Bambu Stage has pitched its tent in Siem Reap’s Tangram Garden, where their natural creativity and curiosity is leading them down interesting paths. They’ve so far developed two shows with very different styles: Snap!, an exploration of Cambodia through the lenses of those who have recorded the Kingdom for the past 150 years, and Temples Decoded, an ingenious way of introducing the uninitiated to the mysteries of the temples, without dozing.
Bambu Stage may sound like a theatre company, but they’d be more accurately described as a theatrical production company. They don’t stage plays, but creative explorations and presentations of insider knowledge focusing on Cambodia’s culture and history. Founder Nicholas Coffill describes the shows as something like TED talks, only with a bar attached.
“I enjoy the company of specialists,” said Coffill. “Cambodia has much to offer in that regard, but being able to make the specialist knowledge part of a popular narrative is part of my museum upbringing, I suppose.”
Coffill, an Australian who has spent a long career working on exhibition design at some of the word’s best-known museums, brings to Bambu Stage a sense of dramatic presentation tempered by the need to enlighten.
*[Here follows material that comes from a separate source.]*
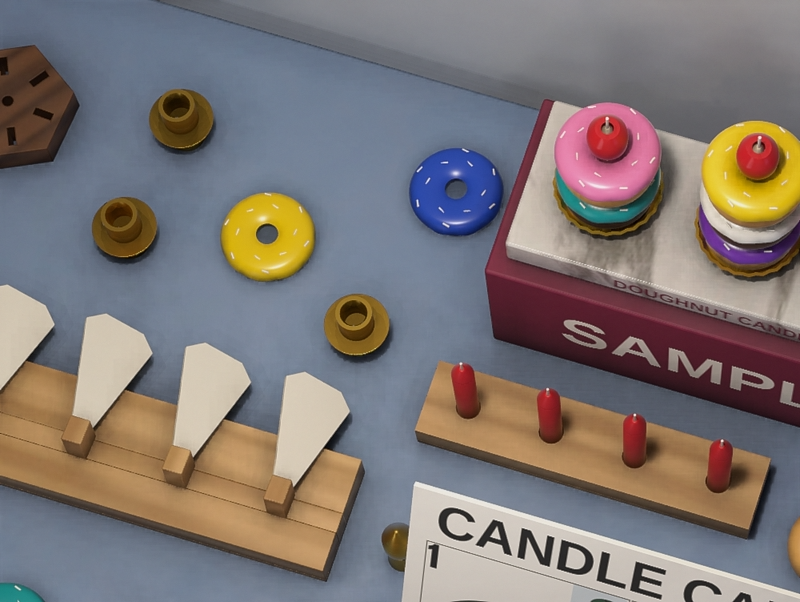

Partners in the enterprise are Jon de Rule, who expands and supplements the creative side with his technical wizardry, and Malar Arulappan, who hosts the banquet dinner that follows each show.
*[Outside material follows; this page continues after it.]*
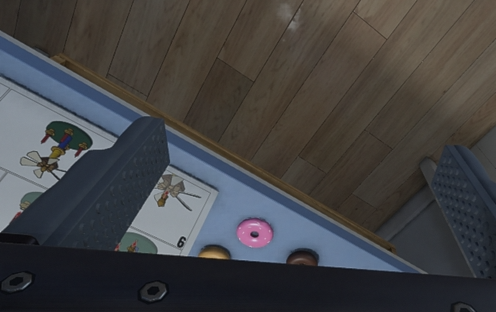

Snap! was developed by Coffill and de Rule after they chanced upon a copy of Jim Mizersk’s book Cambodia Captured: Angkor’s First Photographers in 1860s Colonial Intrigues. Inspired, the two men, both inveterate geeks, spent months trawling through archive materials and the internet, and asking friends who had their own collections, before creating a visual narrative that explored Cambodia’s complex relationship with the colonial and pre-colonial French, dress and textiles, the heyday years of the ’60s, and the tragedies that subsequently unfolded. The difference lies in the way that Coffill, who hosts the presentation, nudges the audience into viewing the images: the meaning of a look, the significance in the wrap of a cloth.
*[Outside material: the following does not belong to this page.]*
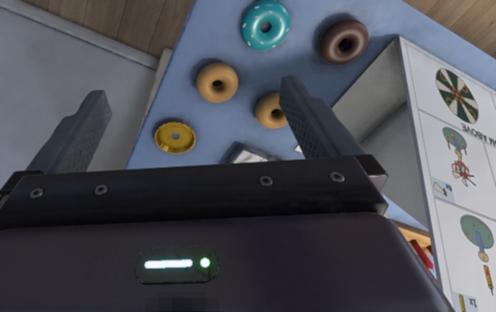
Temples Decoded takes a completely different approach and was partly inspired by the tedium of many temple guide books. “All this careful instruction about ‘Go left at the second doorway, 30 metres on your right is a carving of Vishnu, and on the fourth gallery . . . ’ Where’s the fun in that?” said Coffill.
A more positive inspiration came from a trip Coffill took to Phnom Kulen two years ago, when the object of the journey was constantly derailed by side trips to smaller sites of Neak Ta shrines.
“It got me thinking about the connection between the fundamental natural and spiritual nature of local and pre-classical cultures throughout all societies,” said Coffill. “Before the permanence of religious shrines built of stone, we had shrines to local spirits embedded in the minutiae of everyday life. Where is the thread from that to Angkor?
“If I could sew those threads, from the natural to the classical temple, then you can slowly get the traveller to see the big picture. Give the audience the keys to that and they can take it to any temple.”
While the show has a strong pictorial narrative, in common with Snap!, it is much more interactive and involves actually building a temple from the ground up using a model it took the team four months to create.
Snap! is currently showing every Friday evening, and Temples Decoded will be unveiled on a separate evening in July. The plan is to eventually have seven different shows, one for every night of the week, all exploring, in Bambu Stage’s decidedly unique way, different elements of Cambodian history and culture.
The shows are all followed by a Cambodian dinner hosted by Arunapallar and attended by de Rule and Coffill, who are happy to further elaborate on the presentations. Tickets are $25.